Mas, para além das informações extraídas da Wikipédia, o que a FIFA tem feito pelas mulheres nesses quase 120 anos de existência? 

Foram 26 anos até a primeira Copa do Mundo de Futebol (de homens).  A entidade demorou mais seis décadas para organizar um Mundial de Futebol Feminino. Logicamente que, de 1991 até hoje, houve avanços. Lentos avanços entre alguns períodos de retrocesso, eu diria. Afinal, a FIFA incluiu apenas em 2016 a equidade de gênero em seu regulamento. Mesmo ano em que Fatma Samoura tomou posse como secretária-geral, o que a transformou na primeira mulher a assumir o segundo cargo mais importante da federação internacional – exatos 112 anos após a fundação. Em 2017, as mulheres ocupavam 42% dos cargos de chefia. Esperava-se que essa porcentagem chegasse a 50% em 2019. 

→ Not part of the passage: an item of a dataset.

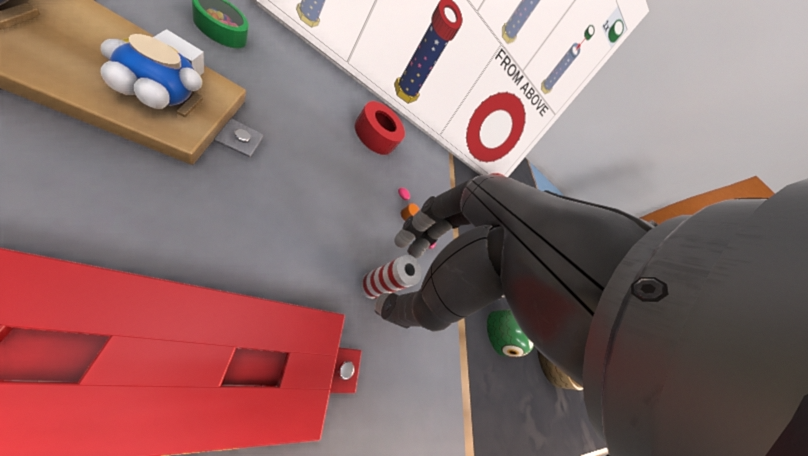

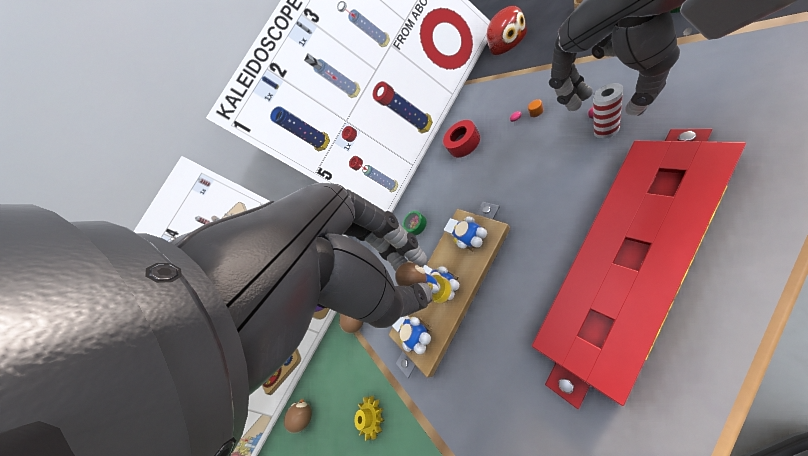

Por outro lado, o Conselho da FIFA, composto por 37 membros, entre presidente, secretária/o-geral, vice-presidentes e membros escolhidas/os pelas seis confederações continentais, tem apresentado dificuldades em aumentar o número de mulheres eleitas para além da cota mínima exigida no regulamento. 

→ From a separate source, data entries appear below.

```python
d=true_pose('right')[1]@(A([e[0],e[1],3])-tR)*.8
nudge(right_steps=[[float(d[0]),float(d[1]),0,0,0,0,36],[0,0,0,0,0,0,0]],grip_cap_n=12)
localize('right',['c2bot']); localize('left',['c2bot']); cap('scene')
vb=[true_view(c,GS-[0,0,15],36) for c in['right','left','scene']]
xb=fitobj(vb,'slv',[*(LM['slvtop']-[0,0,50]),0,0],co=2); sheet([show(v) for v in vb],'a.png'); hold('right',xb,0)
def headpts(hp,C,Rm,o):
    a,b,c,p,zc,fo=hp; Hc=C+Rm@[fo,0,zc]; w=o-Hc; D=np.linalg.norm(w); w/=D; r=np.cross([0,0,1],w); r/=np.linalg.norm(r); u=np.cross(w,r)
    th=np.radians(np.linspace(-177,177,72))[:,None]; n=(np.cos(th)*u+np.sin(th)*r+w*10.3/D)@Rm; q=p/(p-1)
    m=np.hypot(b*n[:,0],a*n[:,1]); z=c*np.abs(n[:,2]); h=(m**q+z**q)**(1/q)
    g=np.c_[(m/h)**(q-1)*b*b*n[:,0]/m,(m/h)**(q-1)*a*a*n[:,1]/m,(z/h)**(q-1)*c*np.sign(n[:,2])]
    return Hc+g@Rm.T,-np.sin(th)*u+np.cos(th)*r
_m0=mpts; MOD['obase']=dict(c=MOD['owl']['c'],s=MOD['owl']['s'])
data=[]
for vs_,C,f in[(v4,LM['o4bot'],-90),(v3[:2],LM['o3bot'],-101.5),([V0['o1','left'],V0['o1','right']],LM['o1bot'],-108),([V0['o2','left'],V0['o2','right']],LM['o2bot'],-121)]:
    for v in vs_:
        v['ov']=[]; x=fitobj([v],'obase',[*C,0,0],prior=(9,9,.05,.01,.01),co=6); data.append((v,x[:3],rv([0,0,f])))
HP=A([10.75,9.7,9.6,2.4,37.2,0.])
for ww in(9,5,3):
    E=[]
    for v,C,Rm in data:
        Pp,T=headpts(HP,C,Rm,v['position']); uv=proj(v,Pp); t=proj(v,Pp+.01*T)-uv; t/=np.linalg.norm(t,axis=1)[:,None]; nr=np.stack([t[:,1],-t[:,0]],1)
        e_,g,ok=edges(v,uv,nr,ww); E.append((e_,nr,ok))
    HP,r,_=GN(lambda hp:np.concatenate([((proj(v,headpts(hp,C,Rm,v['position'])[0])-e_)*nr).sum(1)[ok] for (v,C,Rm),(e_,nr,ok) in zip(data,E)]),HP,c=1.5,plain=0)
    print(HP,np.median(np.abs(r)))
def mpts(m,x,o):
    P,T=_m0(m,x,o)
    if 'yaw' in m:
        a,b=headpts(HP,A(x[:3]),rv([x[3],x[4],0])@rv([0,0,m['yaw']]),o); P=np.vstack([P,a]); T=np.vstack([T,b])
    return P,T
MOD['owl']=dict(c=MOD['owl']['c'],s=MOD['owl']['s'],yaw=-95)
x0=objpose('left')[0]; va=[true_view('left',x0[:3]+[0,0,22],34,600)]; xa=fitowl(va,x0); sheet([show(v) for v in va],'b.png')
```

A equidade também está distante dos campeonatos gerenciados pela própria organização. As premiações oferecidas às seleções participantes dos mundiais revelam um abismo entre as modalidades. Nas últimas edições das copas do mundo, Rússia 2018 e França 2019, os valores pagos foram, respectivamente, U$ 400 milhões para as 32 seleções representantes do Futebol Masculino e U$ 30 milhões para 24 participantes do Futebol Feminino. A diferença abissal do montante oferecido às campeãs foi de U$ 34 milhões.

Em ano de Copa do Mundo de Futebol Masculino, a FIFA mais uma vez perdeu a chance de usar de sua projeção como órgão máximo do futebol mundial para a defesa de mulheres. Em junho de 2021, Paola Schietekat Sedas foi estuprada no apartamento em que residia no Catar. A economista mexicana, que trabalhava na organização do megaevento, passou de vítima a ré em poucos meses. Por ser mulçumana, foi enquadrada na Lei Islâmica e condenada pela justiça desse país a cem chibatas e sete anos de prisão. O agressor argumentou que mantinha relações sexuais com Paola, o que serviu para que o estupro fosse considerado um “caso extraconjugal”, portanto, sujeito à penalidade. A justiça desconsiderou como provas as imagens das câmeras de segurança do local e as marcas da agressão deixadas no corpo da vítima. A federação não emitiu nenhuma nota de repúdio sobre o caso. Enquanto isso, muitas mulheres declararam não se sentir seguras para acompanhar os jogos nos estádios durante a copa – para as mulheres trans, os riscos são absurdamente maiores.

Isso nos mostra que o presente contradiz o que Joseph Blatter, ex-presidente da instituição, projetou sobre o futebol ainda em 1995, quando declarou: “o futuro do futebol é feminino”. O futuro revelou não somente o telhado de vidro existente no Conselho da FIFA, mas também a conivência da instituição frente aos abusos cometidos às mulheres no país que sediará um dos maiores eventos esportivos do mundo este ano. Espero apenas que não demore mais trinta, setenta, cem anos para atingirmos a tão esperada equidade de gênero presente no regulamento da FIFA.